Unpublished BIA Decision Indicates Some Pushback to Cal. P.C. § 1203.43 Vacaturs (Though Other BIA Panels Have Fully Honored P.C. § 1203.43)
The BIA issued an unpublished decision about Cal. P.C. § 1203.43 after an amicus invitation and oral argument. The ILRC filed an amicus brief (thanks to Prof. Jennifer Koh) and Kathy Brady argued the case. The good news is that the decision does not say that § 1203.43 vacaturs are ineffective for Pickering purposes. The bad news is that it establishes that, if the respondent is seeking relief, the respondent needs to prove that they were misinformed of the immigration consequences of the DEJ guilty plea. The short summary is that the decision says that the legal invalidity question needs to be decided on a case by case approach. Of course, there are other unpublished BIA decisions holding that § 1203.43 meets Pickering (see exhibits to amicus brief). But for now, other forms of vacaturs may be more air tight. ILRC will put out a practice advisory soon, but include our current recommendations below.
- In immigration proceedings, the respondent should submit a declaration or testimony to the Immigration Court (or USCIS or DOS) that 1) they were told prior to the plea of guilty that it would not be a conviction for any purpose if there was successful completion of Deferred Entry of Judgment, and 2) that their attorney did not tell them otherwise, and 3) they did not know that it would still be a conviction for immigration purposes.
- In post-conviction proceedings, it is safest to file a P.C. § 1473.7 motion to vacate under P.C. § 1473.7(e)(2): “There is a presumption of legal invalidity for the purposes of paragraph (1) of subdivision (a) if the moving party pleaded guilty or nolo contendere pursuant to a statute that provided that, upon completion of specific requirements, the arrest and conviction shall be deemed never to have occurred, where the moving party complied with these requirements, and where the disposition under the statute has been, or potentially could be, used as a basis for adverse immigration consequences.”

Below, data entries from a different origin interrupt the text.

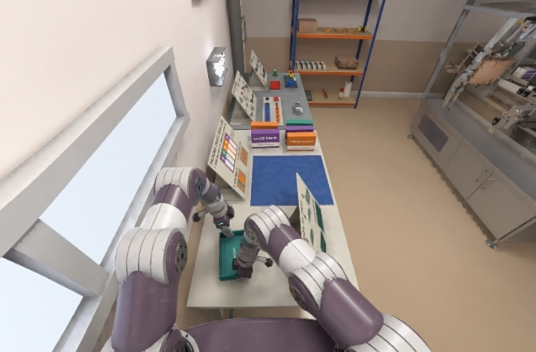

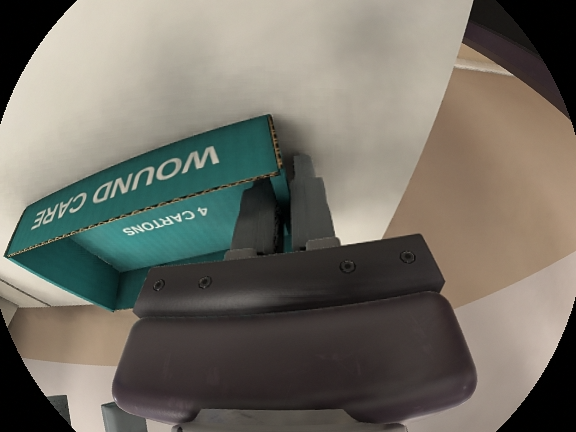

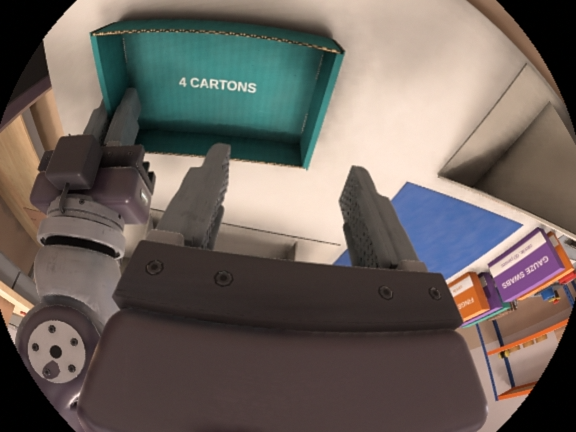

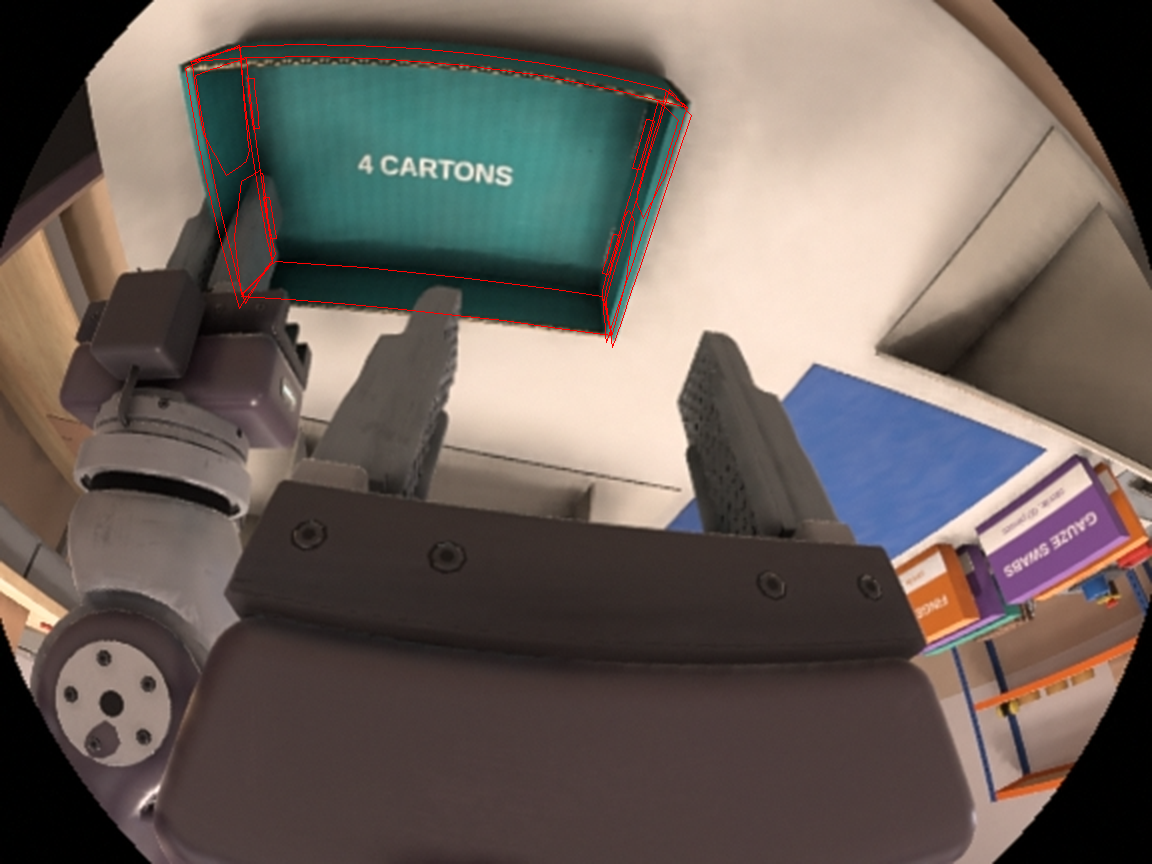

Ninth Circuit Holding on Cal. P.C. § 32: Valenzuela Gallardo v. Barr, 968 F.3d 1053 (9th Cir. 2020)
There is an aggravated felony ground for an “offense relating to obstruction of justice” where the imposed term of imprisonment is at least one year. See INA § 101(a)(43)(S), 8 U.S.C. § 1101(a)(43)(S). In a published opinion, the Ninth Circuit held that conviction under Cal. P.C. § 32, accessory after the fact is broader than this ground and categorically not for an obstruction of justice aggravated felony. There remains a possibility that the federal government will petition the Ninth Circuit to rehear this issue en banc. Therefore, criminal defense counsel representing noncitizens considering guilty pleas under P.C. § 32 should assume that such a conviction with an imposed sentence of one year or longer may later be treated in immigration proceedings as an aggravated felony, should the Ninth Circuit reverse the panel’s decision in this case or should the removal proceedings take place outside of the Ninth Circuit.
A.G. Barr’s Decision in Matter of Reyes Should Have Limited Impact, but Defenders Should Nonetheless Be Mindful of Its Holding When Doing Padilla Advisals or Representing Noncitizens in Immigration Proceedings
A.G. Barr issued a new categorical approach decision in a case where a noncitizen had been convicted of a state larceny statute where all conduct criminalized was either generic fraud or generic theft (as those terms are used in the aggravated felony statute). Under Mathis and the governing state law, the conviction is indivisible between theft and fraud. The individual noncitizen in Reyes had been sentenced to over a year in prison, and the established loss amount was over $10,000. The AG found that in such a circumstance, the conviction is for an aggravated felony, because the full range of means of commission are for aggravated felony conduct even though immigration authorities would not be able to identify which conduct the individual was convicted of. ILRC, IDP, and NIPNLG have published a practice advisory on the Reyes decision: https://www.ilrc.org/practice-alert-matter-reyes-28-dec-52-ag-2020.
Ninth Circuit holds California Definition of Methamphetamine is Same as Federal Definition
U.S. v. Rodriguez Gamboa, — F.3d —, 2020 WL 5050366 (9th Cir. 2020)
After several years of litigation, the Ninth Circuit held in a published opinion that California’s definition of “methamphetamine” is not broader than the federal definition of “methamphetamine.” Ms. Rodriguez Gamboa argued that California’s definition of methamphetamine includes both geometric and optical isomers of methamphetamine, while the federal definition includes only optical isomers. She argued that, as a result, California’s definition is categorically broader than the federal definition. The Ninth Circuit rejected this argument, finding there is no realistic probability of prosecution for a geometric isomer of methamphetamine.